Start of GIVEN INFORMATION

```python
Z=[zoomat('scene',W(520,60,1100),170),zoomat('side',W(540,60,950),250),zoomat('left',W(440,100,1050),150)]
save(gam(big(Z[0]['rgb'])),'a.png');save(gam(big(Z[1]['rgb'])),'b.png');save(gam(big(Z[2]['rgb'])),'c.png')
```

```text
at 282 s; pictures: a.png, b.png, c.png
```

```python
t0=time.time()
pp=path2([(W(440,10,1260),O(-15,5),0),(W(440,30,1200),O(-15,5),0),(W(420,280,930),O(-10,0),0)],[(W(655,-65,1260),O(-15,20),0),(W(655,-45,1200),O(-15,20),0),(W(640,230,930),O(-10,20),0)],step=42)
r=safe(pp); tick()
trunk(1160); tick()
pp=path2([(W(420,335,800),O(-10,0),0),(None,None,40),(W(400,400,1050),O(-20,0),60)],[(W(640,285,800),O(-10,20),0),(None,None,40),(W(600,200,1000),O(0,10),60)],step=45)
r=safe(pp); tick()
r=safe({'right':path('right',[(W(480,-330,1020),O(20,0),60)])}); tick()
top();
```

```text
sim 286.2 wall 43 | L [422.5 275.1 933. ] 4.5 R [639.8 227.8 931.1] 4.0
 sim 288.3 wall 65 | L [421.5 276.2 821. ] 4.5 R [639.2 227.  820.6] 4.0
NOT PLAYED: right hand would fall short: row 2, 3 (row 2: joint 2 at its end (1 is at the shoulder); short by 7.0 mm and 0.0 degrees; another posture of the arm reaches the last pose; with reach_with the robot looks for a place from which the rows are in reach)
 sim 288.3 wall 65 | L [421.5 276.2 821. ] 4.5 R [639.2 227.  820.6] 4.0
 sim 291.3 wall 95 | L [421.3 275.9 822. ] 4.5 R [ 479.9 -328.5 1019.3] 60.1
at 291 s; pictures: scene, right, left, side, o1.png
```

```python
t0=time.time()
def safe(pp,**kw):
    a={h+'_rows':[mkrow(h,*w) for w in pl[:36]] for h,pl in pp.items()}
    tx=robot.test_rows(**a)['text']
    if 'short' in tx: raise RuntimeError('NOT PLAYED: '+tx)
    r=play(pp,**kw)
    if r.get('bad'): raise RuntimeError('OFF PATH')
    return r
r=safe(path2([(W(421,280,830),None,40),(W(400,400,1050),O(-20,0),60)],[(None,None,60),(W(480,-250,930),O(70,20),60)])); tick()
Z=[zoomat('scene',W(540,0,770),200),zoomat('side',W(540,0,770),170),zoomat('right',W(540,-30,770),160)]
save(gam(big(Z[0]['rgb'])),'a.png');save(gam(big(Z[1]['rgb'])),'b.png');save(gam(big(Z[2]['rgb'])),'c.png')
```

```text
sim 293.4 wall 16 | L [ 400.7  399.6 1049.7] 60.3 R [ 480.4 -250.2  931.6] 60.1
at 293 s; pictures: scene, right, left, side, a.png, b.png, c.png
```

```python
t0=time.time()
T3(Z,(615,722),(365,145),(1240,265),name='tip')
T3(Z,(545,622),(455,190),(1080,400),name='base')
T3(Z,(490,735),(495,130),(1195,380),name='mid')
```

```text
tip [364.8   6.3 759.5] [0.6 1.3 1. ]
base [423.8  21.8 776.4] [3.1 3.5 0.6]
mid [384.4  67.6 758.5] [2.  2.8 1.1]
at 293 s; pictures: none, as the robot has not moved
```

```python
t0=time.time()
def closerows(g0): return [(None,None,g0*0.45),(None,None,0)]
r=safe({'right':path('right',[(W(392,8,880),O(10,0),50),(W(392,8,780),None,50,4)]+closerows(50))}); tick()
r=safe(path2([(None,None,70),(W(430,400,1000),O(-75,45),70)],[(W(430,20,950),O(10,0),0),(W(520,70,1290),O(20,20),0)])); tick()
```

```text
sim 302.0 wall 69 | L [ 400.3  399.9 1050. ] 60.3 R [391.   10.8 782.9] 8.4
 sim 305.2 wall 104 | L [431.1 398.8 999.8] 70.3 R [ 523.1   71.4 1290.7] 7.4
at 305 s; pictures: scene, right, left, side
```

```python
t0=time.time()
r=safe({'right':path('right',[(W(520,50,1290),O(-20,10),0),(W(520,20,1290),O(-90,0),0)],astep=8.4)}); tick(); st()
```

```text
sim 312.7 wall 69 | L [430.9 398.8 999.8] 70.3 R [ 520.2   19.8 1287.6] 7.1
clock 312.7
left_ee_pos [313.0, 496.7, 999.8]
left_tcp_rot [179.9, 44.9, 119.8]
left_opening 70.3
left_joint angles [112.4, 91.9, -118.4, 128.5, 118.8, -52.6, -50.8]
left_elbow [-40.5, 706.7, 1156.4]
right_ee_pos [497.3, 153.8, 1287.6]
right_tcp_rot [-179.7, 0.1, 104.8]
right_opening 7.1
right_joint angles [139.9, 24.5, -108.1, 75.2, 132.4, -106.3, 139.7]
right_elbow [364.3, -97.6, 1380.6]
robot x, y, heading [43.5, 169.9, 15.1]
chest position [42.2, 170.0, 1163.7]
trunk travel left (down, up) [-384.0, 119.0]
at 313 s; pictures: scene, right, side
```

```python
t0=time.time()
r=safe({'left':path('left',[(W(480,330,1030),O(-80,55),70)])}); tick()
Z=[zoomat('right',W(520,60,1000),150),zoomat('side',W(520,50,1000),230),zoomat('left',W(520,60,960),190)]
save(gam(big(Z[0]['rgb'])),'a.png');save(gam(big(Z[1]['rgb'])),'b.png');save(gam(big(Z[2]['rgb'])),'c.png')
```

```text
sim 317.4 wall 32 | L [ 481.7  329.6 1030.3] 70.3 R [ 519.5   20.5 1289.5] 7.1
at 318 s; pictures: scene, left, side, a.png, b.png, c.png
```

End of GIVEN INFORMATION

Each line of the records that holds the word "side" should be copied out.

Z=[zoomat('scene',W(520,60,1100),170),zoomat('side',W(540,60,950),250),zoomat('left',W(440,100,1050),150)]
at 291 s; pictures: scene, right, left, side, o1.png
Z=[zoomat('scene',W(540,0,770),200),zoomat('side',W(540,0,770),170),zoomat('right',W(540,-30,770),160)]
at 293 s; pictures: scene, right, left, side, a.png, b.png, c.png
at 305 s; pictures: scene, right, left, side
at 313 s; pictures: scene, right, side
Z=[zoomat('right',W(520,60,1000),150),zoomat('side',W(520,50,1000),230),zoomat('left',W(520,60,960),190)]
at 318 s; pictures: scene, left, side, a.png, b.png, c.png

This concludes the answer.